Perlis et ses collègues ont également analysé les données du sous-ensemble de 2 809 répondants qui ont répondu à une enquête ultérieure deux mois plus tard. Ceux qui souffraient de dépression dans la première enquête étaient deux fois plus susceptibles que ceux sans dépression d’approuver Suite désinformation que lors de l’enquête précédente.

“Bien que nous ne puissions pas conclure que la dépression a causé cette susceptibilité, l’examen d’une deuxième vague de données nous a au moins dit que la dépression est venue avant de la désinformation. Autrement dit, ce n’était pas que la désinformation rendait les gens plus déprimés », note Perlis. Parce que l’étude comprenait également des questions sur les médias sociaux et les sources d’information, les enquêteurs ont également pu exclure la possibilité que l’effet de la dépression soit le résultat d’obtenir des nouvelles de différents endroits.

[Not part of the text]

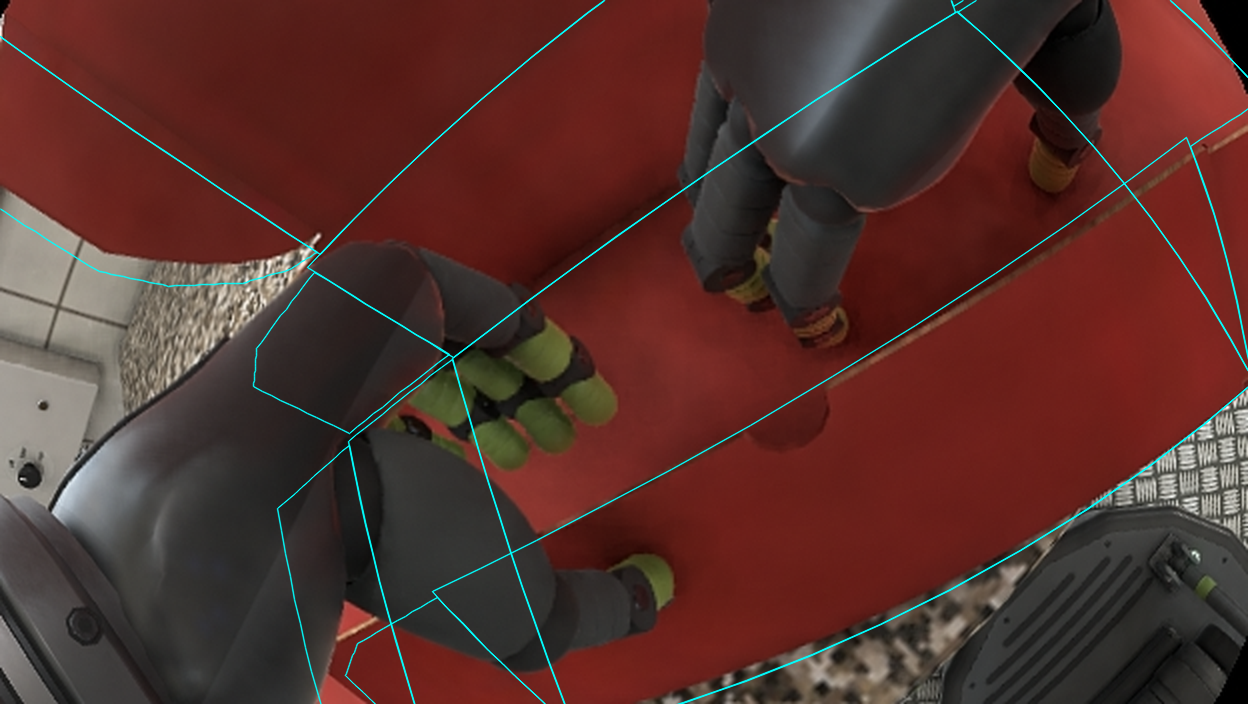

Ils ont également constaté que l’effet ne se limitait pas aux personnes ayant des convictions politiques particulières ou aux membres de groupes démographiques particuliers.

Les chercheurs notent que les résultats fournissent une motivation supplémentaire pour s’assurer que les gens ont accès à un traitement pour la dépression et l’anxiété. “Notre résultat suggère qu’en s’attaquant aux niveaux extrêmement élevés de dépression dans ce pays pendant le COVID, nous pourrions réduire la sensibilité des gens à la désinformation”, déclare Perlis. “Bien sûr, nous ne pouvons montrer qu’une association – nous ne pouvons pas montrer que la dépression causesla susceptibilité, mais c’est certainement suggestif que ce pourrait être le cas.

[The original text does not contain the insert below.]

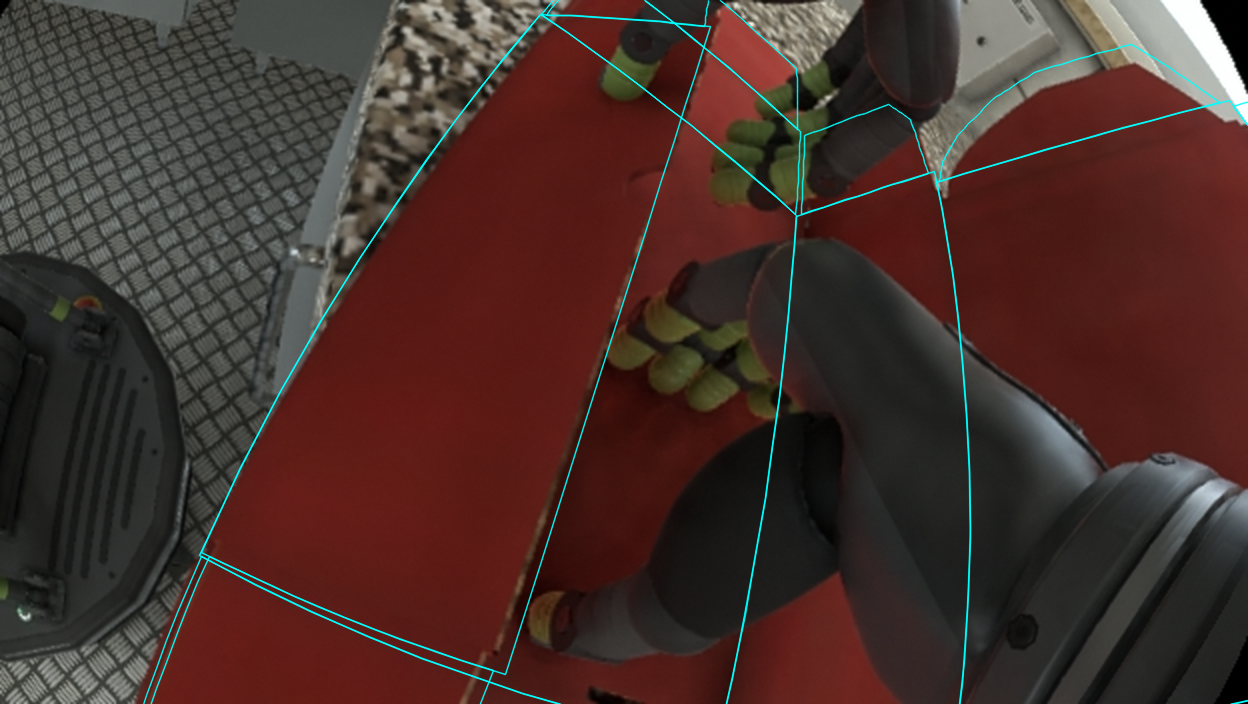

Perlis souligne que les résultats ne blâment en aucun cas la désinformation sur les personnes souffrant de dépression, mais suggèrent plutôt que la dépression peut rendre les gens plus vulnérables à croire à cette désinformation.

Les co-auteurs incluent Katherine Ognyanova, PhD, Mauricio Santillana, PhD, Jennifer Lin, BA, James Druckman, PhD, David Lazer, PhD, Jon Green, PhD, Matthew Simonson, PhD, Matthew A. Baum, PhD, et John Della Volpe , BA.

Cette étude a été soutenue par la National Science Foundation, le National Institute of Mental Health, la Northeastern University, la Harvard Kennedy School of Government et la Rutgers University.

À propos de l’hôpital général du Massachusetts
Le Massachusetts General Hospital, fondé en 1811, est le premier et le plus grand hôpital universitaire de la Harvard Medical School. le Institut de recherche général de masse mène le plus grand programme de recherche en milieu hospitalier du pays, avec des opérations de recherche annuelles de plus d’un milliard de dollars et comprend plus de 9 500 chercheurs travaillant dans plus de 30 instituts, centres et départements. En août 2021, Mass General a été nommé n ° 5 dans le Nouvelles américaines et rapport mondial liste des “meilleurs hôpitaux d’Amérique”.